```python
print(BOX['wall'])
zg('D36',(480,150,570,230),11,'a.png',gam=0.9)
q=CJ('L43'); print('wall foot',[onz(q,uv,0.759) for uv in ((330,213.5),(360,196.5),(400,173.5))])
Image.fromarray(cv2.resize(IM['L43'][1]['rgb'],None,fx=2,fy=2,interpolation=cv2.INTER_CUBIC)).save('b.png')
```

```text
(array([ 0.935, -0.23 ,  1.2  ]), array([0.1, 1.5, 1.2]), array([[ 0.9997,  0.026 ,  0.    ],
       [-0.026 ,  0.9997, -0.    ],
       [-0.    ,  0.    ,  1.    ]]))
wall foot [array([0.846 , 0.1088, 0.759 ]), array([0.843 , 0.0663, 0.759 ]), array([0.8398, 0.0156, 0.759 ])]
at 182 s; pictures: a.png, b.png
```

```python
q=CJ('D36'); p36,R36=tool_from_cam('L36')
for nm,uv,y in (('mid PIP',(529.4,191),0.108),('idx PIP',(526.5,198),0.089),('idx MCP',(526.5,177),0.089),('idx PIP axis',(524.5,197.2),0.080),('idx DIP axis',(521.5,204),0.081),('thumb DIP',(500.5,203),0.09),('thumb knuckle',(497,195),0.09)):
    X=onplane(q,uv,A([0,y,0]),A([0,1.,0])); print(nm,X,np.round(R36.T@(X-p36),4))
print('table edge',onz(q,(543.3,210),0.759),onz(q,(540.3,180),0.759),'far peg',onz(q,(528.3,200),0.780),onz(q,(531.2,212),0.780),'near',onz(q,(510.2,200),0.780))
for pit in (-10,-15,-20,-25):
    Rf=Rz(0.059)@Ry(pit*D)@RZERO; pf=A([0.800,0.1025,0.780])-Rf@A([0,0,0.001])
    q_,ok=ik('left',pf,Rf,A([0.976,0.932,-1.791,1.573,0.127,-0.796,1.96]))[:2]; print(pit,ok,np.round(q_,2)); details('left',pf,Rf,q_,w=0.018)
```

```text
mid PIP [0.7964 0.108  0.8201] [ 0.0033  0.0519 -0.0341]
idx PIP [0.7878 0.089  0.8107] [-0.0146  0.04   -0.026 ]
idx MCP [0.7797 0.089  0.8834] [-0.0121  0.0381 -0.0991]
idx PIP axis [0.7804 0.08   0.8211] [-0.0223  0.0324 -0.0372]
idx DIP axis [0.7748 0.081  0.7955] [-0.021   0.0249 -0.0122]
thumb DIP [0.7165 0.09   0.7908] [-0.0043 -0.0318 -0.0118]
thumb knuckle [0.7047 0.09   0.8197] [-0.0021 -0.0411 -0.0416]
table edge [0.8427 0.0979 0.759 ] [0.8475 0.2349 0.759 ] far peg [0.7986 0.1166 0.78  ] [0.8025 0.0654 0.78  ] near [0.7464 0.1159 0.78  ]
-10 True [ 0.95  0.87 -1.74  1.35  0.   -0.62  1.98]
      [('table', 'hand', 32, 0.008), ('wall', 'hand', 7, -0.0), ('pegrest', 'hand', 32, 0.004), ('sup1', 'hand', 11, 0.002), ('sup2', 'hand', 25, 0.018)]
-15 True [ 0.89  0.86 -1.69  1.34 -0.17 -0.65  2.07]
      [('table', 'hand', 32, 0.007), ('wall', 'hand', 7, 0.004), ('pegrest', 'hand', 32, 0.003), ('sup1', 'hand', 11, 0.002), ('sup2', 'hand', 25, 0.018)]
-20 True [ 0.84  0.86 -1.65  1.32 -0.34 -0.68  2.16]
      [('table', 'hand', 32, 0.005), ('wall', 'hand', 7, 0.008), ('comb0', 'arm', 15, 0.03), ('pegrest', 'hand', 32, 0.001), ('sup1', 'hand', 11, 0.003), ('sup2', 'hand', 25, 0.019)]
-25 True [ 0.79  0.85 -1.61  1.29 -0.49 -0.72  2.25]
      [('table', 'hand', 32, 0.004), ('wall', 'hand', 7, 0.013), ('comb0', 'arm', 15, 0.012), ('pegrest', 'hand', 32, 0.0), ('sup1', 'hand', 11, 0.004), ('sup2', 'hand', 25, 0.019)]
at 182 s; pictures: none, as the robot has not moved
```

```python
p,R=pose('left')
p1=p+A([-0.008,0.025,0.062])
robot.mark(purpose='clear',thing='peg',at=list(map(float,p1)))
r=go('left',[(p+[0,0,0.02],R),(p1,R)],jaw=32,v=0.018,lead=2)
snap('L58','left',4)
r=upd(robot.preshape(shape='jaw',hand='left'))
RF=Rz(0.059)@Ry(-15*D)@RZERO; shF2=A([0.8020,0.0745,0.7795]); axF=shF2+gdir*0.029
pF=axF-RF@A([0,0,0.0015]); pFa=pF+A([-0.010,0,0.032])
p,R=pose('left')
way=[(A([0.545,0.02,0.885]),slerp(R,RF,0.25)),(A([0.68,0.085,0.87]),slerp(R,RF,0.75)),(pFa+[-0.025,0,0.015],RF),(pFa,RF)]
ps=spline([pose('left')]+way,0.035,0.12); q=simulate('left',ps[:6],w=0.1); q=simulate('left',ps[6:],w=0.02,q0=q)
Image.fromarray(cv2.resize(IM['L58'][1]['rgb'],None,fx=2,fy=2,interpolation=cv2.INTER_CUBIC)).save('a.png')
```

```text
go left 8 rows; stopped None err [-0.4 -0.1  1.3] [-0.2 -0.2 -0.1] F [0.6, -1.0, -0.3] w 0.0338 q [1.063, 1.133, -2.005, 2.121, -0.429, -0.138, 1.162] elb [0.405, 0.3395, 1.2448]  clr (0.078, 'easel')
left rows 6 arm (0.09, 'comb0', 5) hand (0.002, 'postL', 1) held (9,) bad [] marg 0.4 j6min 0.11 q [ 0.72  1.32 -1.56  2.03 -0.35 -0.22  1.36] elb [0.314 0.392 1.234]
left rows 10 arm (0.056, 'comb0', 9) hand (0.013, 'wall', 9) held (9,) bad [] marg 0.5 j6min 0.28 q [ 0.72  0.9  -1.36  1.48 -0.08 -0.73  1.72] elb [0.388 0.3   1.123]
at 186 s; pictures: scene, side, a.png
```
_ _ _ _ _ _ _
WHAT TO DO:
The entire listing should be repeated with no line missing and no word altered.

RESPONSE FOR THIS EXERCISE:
```python
print(BOX['wall'])
zg('D36',(480,150,570,230),11,'a.png',gam=0.9)
q=CJ('L43'); print('wall foot',[onz(q,uv,0.759) for uv in ((330,213.5),(360,196.5),(400,173.5))])
Image.fromarray(cv2.resize(IM['L43'][1]['rgb'],None,fx=2,fy=2,interpolation=cv2.INTER_CUBIC)).save('b.png')
```

```text
(array([ 0.935, -0.23 ,  1.2  ]), array([0.1, 1.5, 1.2]), array([[ 0.9997,  0.026 ,  0.    ],
       [-0.026 ,  0.9997, -0.    ],
       [-0.    ,  0.    ,  1.    ]]))
wall foot [array([0.846 , 0.1088, 0.759 ]), array([0.843 , 0.0663, 0.759 ]), array([0.8398, 0.0156, 0.759 ])]
at 182 s; pictures: a.png, b.png
```

```python
q=CJ('D36'); p36,R36=tool_from_cam('L36')
for nm,uv,y in (('mid PIP',(529.4,191),0.108),('idx PIP',(526.5,198),0.089),('idx MCP',(526.5,177),0.089),('idx PIP axis',(524.5,197.2),0.080),('idx DIP axis',(521.5,204),0.081),('thumb DIP',(500.5,203),0.09),('thumb knuckle',(497,195),0.09)):
    X=onplane(q,uv,A([0,y,0]),A([0,1.,0])); print(nm,X,np.round(R36.T@(X-p36),4))
print('table edge',onz(q,(543.3,210),0.759),onz(q,(540.3,180),0.759),'far peg',onz(q,(528.3,200),0.780),onz(q,(531.2,212),0.780),'near',onz(q,(510.2,200),0.780))
for pit in (-10,-15,-20,-25):
    Rf=Rz(0.059)@Ry(pit*D)@RZERO; pf=A([0.800,0.1025,0.780])-Rf@A([0,0,0.001])
    q_,ok=ik('left',pf,Rf,A([0.976,0.932,-1.791,1.573,0.127,-0.796,1.96]))[:2]; print(pit,ok,np.round(q_,2)); details('left',pf,Rf,q_,w=0.018)
```

```text
mid PIP [0.7964 0.108  0.8201] [ 0.0033  0.0519 -0.0341]
idx PIP [0.7878 0.089  0.8107] [-0.0146  0.04   -0.026 ]
idx MCP [0.7797 0.089  0.8834] [-0.0121  0.0381 -0.0991]
idx PIP axis [0.7804 0.08   0.8211] [-0.0223  0.0324 -0.0372]
idx DIP axis [0.7748 0.081  0.7955] [-0.021   0.0249 -0.0122]
thumb DIP [0.7165 0.09   0.7908] [-0.0043 -0.0318 -0.0118]
thumb knuckle [0.7047 0.09   0.8197] [-0.0021 -0.0411 -0.0416]
table edge [0.8427 0.0979 0.759 ] [0.8475 0.2349 0.759 ] far peg [0.7986 0.1166 0.78  ] [0.8025 0.0654 0.78  ] near [0.7464 0.1159 0.78  ]
-10 True [ 0.95  0.87 -1.74  1.35  0.   -0.62  1.98]
      [('table', 'hand', 32, 0.008), ('wall', 'hand', 7, -0.0), ('pegrest', 'hand', 32, 0.004), ('sup1', 'hand', 11, 0.002), ('sup2', 'hand', 25, 0.018)]
-15 True [ 0.89  0.86 -1.69  1.34 -0.17 -0.65  2.07]
      [('table', 'hand', 32, 0.007), ('wall', 'hand', 7, 0.004), ('pegrest', 'hand', 32, 0.003), ('sup1', 'hand', 11, 0.002), ('sup2', 'hand', 25, 0.018)]
-20 True [ 0.84  0.86 -1.65  1.32 -0.34 -0.68  2.16]
      [('table', 'hand', 32, 0.005), ('wall', 'hand', 7, 0.008), ('comb0', 'arm', 15, 0.03), ('pegrest', 'hand', 32, 0.001), ('sup1', 'hand', 11, 0.003), ('sup2', 'hand', 25, 0.019)]
-25 True [ 0.79  0.85 -1.61  1.29 -0.49 -0.72  2.25]
      [('table', 'hand', 32, 0.004), ('wall', 'hand', 7, 0.013), ('comb0', 'arm', 15, 0.012), ('pegrest', 'hand', 32, 0.0), ('sup1', 'hand', 11, 0.004), ('sup2', 'hand', 25, 0.019)]
at 182 s; pictures: none, as the robot has not moved
```

```python
p,R=pose('left')
p1=p+A([-0.008,0.025,0.062])
robot.mark(purpose='clear',thing='peg',at=list(map(float,p1)))
r=go('left',[(p+[0,0,0.02],R),(p1,R)],jaw=32,v=0.018,lead=2)
snap('L58','left',4)
r=upd(robot.preshape(shape='jaw',hand='left'))
RF=Rz(0.059)@Ry(-15*D)@RZERO; shF2=A([0.8020,0.0745,0.7795]); axF=shF2+gdir*0.029
pF=axF-RF@A([0,0,0.0015]); pFa=pF+A([-0.010,0,0.032])
p,R=pose('left')
way=[(A([0.545,0.02,0.885]),slerp(R,RF,0.25)),(A([0.68,0.085,0.87]),slerp(R,RF,0.75)),(pFa+[-0.025,0,0.015],RF),(pFa,RF)]
ps=spline([pose('left')]+way,0.035,0.12); q=simulate('left',ps[:6],w=0.1); q=simulate('left',ps[6:],w=0.02,q0=q)
Image.fromarray(cv2.resize(IM['L58'][1]['rgb'],None,fx=2,fy=2,interpolation=cv2.INTER_CUBIC)).save('a.png')
```

```text
go left 8 rows; stopped None err [-0.4 -0.1  1.3] [-0.2 -0.2 -0.1] F [0.6, -1.0, -0.3] w 0.0338 q [1.063, 1.133, -2.005, 2.121, -0.429, -0.138, 1.162] elb [0.405, 0.3395, 1.2448]  clr (0.078, 'easel')
left rows 6 arm (0.09, 'comb0', 5) hand (0.002, 'postL', 1) held (9,) bad [] marg 0.4 j6min 0.11 q [ 0.72  1.32 -1.56  2.03 -0.35 -0.22  1.36] elb [0.314 0.392 1.234]
left rows 10 arm (0.056, 'comb0', 9) hand (0.013, 'wall', 9) held (9,) bad [] marg 0.5 j6min 0.28 q [ 0.72  0.9  -1.36  1.48 -0.08 -0.73  1.72] elb [0.388 0.3   1.123]
at 186 s; pictures: scene, side, a.png
```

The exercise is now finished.